Pakistan: Rechte von Heimarbeiterinnen (Projekt abgeschlossen)

Heimarbeiterinnen machen einen großen Teil des informellen Arbeitsmarktes in Pakistan aus. Rechtlich fallen sie nicht unter die Arbeitsgesetze und gehören so ohne soziale Absicherung und gewerkschaftliche Vertretung zu den am meisten ausgebeuteten Arbeitnehmerinnen. Unsere Partnerorganisation HomeNet Pakistan setzt sich gegen diese Ungerechtigkeit ein und arbeitet an der Verbesserung der Lebens- und Arbeitsbedingungen von Heimarbeiterinnen.

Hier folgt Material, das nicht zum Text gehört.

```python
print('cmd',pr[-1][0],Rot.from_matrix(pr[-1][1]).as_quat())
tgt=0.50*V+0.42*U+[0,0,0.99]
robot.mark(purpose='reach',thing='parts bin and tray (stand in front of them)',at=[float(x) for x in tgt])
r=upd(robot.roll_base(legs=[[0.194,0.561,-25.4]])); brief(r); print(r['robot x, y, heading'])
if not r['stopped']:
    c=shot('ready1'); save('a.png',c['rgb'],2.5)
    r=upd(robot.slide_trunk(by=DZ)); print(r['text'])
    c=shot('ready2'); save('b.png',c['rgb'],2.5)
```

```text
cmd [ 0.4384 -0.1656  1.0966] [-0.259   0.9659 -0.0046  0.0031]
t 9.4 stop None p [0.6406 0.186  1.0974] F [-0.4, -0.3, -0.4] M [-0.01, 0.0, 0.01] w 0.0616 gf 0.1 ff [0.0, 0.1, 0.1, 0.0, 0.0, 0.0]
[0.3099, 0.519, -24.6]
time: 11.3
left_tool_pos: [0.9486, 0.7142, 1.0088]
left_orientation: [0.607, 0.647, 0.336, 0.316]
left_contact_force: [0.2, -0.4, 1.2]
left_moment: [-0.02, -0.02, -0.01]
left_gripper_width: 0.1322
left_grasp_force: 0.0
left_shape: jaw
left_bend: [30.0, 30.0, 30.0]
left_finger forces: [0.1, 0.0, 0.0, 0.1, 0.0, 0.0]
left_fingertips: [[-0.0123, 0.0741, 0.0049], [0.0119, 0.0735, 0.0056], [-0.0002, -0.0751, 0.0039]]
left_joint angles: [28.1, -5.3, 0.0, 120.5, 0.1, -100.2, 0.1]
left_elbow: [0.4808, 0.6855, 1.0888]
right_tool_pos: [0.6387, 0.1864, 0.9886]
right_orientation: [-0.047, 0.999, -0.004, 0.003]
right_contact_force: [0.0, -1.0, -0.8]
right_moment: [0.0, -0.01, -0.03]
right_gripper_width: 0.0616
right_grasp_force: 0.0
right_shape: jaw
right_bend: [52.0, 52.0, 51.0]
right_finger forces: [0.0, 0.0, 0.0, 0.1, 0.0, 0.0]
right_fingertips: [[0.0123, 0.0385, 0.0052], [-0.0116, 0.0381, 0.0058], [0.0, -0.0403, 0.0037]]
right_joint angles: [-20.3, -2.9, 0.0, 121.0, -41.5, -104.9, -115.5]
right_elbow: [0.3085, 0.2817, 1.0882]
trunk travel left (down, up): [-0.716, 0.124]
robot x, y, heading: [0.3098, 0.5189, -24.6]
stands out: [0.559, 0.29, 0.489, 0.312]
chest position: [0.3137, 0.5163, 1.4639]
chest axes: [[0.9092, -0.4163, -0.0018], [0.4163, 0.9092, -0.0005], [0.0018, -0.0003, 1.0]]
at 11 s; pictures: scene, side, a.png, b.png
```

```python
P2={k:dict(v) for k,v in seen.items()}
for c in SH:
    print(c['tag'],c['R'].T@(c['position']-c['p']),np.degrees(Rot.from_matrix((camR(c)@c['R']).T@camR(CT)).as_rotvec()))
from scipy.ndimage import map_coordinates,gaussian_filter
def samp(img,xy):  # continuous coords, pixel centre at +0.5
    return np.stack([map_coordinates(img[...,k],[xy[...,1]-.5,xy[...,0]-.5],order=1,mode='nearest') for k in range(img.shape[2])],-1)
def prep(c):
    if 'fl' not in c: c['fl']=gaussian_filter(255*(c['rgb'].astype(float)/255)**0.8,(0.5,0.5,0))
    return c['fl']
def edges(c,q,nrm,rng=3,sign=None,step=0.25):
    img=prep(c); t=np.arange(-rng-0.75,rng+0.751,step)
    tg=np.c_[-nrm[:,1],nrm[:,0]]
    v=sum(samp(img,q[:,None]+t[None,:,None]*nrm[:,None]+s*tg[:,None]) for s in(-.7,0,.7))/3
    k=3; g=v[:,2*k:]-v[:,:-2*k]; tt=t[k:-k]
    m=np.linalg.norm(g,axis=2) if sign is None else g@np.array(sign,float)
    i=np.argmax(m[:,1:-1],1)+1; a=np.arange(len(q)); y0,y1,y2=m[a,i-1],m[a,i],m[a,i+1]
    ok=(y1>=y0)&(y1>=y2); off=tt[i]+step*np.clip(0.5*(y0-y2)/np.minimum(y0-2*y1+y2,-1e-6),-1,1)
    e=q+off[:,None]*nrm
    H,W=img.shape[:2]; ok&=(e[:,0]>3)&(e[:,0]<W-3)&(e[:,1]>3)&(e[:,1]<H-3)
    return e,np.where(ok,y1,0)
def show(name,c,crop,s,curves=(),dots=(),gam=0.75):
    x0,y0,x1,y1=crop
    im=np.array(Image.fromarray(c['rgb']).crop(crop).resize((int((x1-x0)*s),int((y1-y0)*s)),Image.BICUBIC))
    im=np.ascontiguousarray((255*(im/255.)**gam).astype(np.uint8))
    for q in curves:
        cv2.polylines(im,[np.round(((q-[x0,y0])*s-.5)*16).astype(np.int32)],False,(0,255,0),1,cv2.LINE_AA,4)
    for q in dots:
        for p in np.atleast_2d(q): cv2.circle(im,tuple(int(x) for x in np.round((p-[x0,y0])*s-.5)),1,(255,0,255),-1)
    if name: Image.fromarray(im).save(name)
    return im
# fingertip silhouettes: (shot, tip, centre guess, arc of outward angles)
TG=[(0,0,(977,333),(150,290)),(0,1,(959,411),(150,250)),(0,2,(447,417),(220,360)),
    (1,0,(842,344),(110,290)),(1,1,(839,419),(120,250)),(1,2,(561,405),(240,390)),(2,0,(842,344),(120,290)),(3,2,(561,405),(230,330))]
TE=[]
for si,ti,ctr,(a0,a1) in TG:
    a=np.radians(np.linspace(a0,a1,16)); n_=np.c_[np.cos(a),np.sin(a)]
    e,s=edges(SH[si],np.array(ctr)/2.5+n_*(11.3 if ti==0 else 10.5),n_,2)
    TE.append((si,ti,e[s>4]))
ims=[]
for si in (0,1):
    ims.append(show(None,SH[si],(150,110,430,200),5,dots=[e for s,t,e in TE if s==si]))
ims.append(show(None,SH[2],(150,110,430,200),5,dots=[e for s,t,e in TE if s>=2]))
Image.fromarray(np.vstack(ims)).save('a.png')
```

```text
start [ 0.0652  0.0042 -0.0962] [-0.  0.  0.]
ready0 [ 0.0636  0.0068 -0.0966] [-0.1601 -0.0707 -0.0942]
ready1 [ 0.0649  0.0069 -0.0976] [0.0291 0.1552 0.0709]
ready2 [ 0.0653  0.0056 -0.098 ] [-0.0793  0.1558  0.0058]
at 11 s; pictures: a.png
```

Studien zufolge beträgt der Anteil des informellen Arbeitsmarktes am Bruttoinlandprodukt in Pakistan mehr als 70%. Laut der Internationalen Arbeitsorganisation sind dort fast 80% aller Arbeitskräfte im informellen Sektor tätig. Viele davon - insgesamt mehr als 12.5 Millionen Menschen - sind Heimarbeiter und Heimarbeiterinnen. Die Lage der Heimarbeiterinnen ist besonders prekär. Zwischenhändler nutzen ihre schutzlose Position aus und bereichern sich auf ihre Kosten: ohne jegliche soziale Absicherung arbeiten Heimarbeiterinnen bis zu 16 Stunden am Tag und verdienen dabei monatlich gerade mal 20 bis 40 Euro. Oftmals werden sie Opfer sexueller Übergriffe und haben mit gesundheitlichen Problemen zu kämpfen, weil sie schädlichen Chemikalien ausgesetzt sind – medizinische Versorgung wird ihnen weder von ihren Arbeitgebern noch vom Staat zur Verfügung gestellt.

Zum ersten Mal in meinem Leben habe ich an einer Schulung teilnehmen können.
Meena Kumari

Die Unsichtbaren sichtbar machen

Unsere pakistanische Partnerorganisation, HomeNet Pakistan, setzt sich seit vielen Jahren für die Rechte dieser oftmals unsichtbaren Heimarbeiterinnen ein und arbeitet zudem an der gewerkschaftlichen Organisation von Hausangestellten. Als Netzwerkorganisation umfasst HomeNet Pakistan insgesamt 538 Organisationen, die sich für dieselben Ziele einsetzen.

In einem seit April 2014 laufenden Pilotprojekt arbeitet HomeNet in den Provinzen Punjab und Sindh daran, die rechtliche, wirtschaftliche und soziale Lage von Heimarbeiterinnen zu verbessern. Dabei werden zwei Hauptstrategien verfolgt:

  • Lobbyarbeit auf Regierungsebene, um die Rechte von Heimarbeiterinnen in die bestehenden Arbeitsgesetze aufzunehmen
  • Schulungen, Kapazitätsaufbau und Vernetzung von 900 Heimarbeiterinnen, damit sie gemeinsam für Ihre Rechte kämpfen und sich gegen die gängige Ausbeutung zur Wehr setzen können.

Auf individueller Ebene lassen sich erste Erfolge bereits erkennen. So berichtet zum Beispiel die junge Heimarbeiterin Meena Kumari aus Mithi: „Ich stelle zu Hause in Handarbeit Steppdecken her und muss damit fünf Kinder versorgen. Zum ersten Mal in meinem Leben habe ich an einer Schulung teilnehmen können. Ich werde das Gelernte den Frauen in meinem Umfeld weitererzählen.“

Das Projekt wird von April 2014 bis März 2018 umgesetzt.